Here, study the following, ….. and remember what it states, to wit:
Dick Feynman’s definition of science …….

If it disagrees with experiment, it’s wrong. In that simple statement is the key to science. It doesn’t make any difference how beautiful your guess is, it doesn’t matter how smart you are who made the guess, or what his name is… If it disagrees with experiment, it’s wrong. That’s all there is to it.

Sheri
Reply to  Anthony Watts
January 10, 2017 2:46 pm

seaice1:
Alfred Wegener and tectonic plates–German polar researcher, geophysicist and meteorologist
Wright brothers—bicycle shop
da Vinci—many, many areas of expertise, most of it self-taught
Before the ridiculous notion that all knowledge comes from publishing in journals and everyone else is just flat-out ignorant and unknowing, people made scientific discoveries outside their areas of “expertise” all the time. As for medical personel, etc, being experts, I have stories of how well trusting in their “expertise” works out and they don’t have fairy tale endings (unless we’re looking at Grimm’s fairy tales). I do not accept the word of a physician if it makes no sense and/or if he/she won’t fully answer my questions. If they cannot explain what and why they believe, I don’t care at all about their opinion or so-called expertise.
Also, by your definition, those who write on areas not normally considered part of conventional science can be experts if their publish in their own peer-reviewed journals and spend time in research.

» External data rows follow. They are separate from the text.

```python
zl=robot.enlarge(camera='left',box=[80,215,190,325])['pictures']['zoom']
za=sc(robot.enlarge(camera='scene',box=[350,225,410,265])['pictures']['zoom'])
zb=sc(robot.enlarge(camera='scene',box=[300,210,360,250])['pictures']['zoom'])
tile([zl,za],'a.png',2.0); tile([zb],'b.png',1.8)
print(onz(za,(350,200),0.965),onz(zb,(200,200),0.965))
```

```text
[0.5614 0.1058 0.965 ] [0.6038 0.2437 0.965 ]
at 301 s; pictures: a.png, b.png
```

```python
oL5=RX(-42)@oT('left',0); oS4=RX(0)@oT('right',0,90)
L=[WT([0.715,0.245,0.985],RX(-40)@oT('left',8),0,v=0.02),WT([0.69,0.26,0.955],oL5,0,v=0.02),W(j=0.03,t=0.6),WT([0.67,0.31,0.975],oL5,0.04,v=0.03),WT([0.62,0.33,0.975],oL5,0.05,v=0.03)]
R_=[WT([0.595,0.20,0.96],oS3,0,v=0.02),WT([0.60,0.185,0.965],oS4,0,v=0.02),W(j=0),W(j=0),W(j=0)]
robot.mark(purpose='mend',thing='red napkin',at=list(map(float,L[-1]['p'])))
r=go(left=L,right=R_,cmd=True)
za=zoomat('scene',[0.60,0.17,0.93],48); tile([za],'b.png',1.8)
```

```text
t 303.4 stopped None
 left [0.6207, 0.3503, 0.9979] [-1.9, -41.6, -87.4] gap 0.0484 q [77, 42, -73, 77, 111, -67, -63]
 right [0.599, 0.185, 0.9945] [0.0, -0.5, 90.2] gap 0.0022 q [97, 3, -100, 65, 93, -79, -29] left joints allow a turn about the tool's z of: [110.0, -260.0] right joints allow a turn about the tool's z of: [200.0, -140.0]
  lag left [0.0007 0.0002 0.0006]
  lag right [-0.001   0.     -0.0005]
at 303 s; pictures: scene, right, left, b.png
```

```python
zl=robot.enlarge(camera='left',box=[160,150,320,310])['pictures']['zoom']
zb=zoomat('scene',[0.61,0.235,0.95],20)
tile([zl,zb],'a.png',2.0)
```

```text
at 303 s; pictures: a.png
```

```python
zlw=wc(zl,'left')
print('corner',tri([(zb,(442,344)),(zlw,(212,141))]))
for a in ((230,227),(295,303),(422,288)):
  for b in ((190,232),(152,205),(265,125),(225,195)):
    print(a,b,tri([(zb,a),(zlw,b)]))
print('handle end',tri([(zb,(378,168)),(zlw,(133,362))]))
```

They should be listened to because they are experts in their fields. If research and publishing are your criteria, that opens all kinds of interesting “truths” from “experts”.

Phil R
Reply to  Anthony Watts
January 10, 2017 4:40 pm

seaice1

…if we were talking about any other specialty than climate science would you consider it even slightly controversial that the people who spend their working lives researching a field understand it better than the rest of us?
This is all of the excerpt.